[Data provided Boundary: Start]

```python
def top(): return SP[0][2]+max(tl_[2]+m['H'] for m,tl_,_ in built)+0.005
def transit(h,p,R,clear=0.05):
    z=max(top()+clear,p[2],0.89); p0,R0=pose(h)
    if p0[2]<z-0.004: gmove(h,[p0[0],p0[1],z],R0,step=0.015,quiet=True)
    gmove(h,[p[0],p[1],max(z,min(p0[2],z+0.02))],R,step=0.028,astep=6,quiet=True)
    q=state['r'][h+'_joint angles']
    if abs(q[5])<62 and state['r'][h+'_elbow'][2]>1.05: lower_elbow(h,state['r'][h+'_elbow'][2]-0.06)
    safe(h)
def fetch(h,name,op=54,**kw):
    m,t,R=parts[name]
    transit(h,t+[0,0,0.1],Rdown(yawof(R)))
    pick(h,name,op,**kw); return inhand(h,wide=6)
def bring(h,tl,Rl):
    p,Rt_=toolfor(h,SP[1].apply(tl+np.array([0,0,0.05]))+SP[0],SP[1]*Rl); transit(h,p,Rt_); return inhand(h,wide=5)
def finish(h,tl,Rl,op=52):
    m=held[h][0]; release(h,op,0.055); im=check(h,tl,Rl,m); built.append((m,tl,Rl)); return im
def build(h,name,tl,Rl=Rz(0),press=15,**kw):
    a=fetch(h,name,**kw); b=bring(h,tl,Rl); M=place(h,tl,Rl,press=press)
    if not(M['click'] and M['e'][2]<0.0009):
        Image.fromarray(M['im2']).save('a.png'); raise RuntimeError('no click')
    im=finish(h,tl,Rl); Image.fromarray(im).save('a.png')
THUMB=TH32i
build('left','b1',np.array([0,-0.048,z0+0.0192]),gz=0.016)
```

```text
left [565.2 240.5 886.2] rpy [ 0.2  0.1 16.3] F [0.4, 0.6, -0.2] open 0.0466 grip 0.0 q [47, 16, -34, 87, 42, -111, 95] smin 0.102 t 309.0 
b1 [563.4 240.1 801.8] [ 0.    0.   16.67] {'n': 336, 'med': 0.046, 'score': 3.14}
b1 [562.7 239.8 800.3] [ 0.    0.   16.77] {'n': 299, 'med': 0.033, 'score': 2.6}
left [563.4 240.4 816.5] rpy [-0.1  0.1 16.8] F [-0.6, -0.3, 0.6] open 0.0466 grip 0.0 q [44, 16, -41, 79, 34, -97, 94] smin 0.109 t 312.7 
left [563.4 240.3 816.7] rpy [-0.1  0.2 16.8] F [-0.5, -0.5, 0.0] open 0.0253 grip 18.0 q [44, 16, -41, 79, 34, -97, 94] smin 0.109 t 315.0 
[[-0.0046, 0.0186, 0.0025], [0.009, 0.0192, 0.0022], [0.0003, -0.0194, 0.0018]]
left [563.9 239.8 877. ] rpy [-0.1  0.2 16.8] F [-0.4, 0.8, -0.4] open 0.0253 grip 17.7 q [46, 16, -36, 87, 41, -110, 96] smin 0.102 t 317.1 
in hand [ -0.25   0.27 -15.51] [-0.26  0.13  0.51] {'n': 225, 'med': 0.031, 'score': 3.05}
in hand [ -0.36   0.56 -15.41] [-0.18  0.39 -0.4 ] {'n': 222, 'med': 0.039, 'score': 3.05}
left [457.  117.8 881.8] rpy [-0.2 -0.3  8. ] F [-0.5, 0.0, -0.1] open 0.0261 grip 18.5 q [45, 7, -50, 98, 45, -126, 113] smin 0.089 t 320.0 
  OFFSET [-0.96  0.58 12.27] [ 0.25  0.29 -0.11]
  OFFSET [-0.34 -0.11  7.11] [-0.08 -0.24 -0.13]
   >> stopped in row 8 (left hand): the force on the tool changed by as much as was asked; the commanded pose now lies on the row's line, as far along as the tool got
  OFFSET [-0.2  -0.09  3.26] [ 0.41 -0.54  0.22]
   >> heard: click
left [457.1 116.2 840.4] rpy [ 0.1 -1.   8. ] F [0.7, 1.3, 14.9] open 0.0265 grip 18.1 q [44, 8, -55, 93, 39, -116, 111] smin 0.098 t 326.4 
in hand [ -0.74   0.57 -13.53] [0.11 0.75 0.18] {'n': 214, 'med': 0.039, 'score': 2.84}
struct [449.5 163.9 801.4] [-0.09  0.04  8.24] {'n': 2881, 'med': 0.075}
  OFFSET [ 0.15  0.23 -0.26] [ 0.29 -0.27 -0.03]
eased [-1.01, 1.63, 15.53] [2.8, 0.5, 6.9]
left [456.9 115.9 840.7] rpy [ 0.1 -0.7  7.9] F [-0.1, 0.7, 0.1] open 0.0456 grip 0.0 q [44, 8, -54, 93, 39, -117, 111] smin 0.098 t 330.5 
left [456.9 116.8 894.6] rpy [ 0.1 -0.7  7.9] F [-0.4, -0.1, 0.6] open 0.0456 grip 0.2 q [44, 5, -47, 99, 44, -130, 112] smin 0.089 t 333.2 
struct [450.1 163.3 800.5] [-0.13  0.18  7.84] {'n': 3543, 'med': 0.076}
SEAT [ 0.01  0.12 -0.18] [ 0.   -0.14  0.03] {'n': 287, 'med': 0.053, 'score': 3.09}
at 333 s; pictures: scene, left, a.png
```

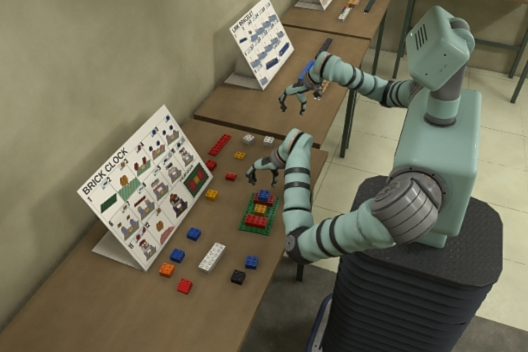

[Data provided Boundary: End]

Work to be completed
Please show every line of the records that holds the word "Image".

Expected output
        Image.fromarray(M['im2']).save('a.png'); raise RuntimeError('no click')
    im=finish(h,tl,Rl); Image.fromarray(im).save('a.png')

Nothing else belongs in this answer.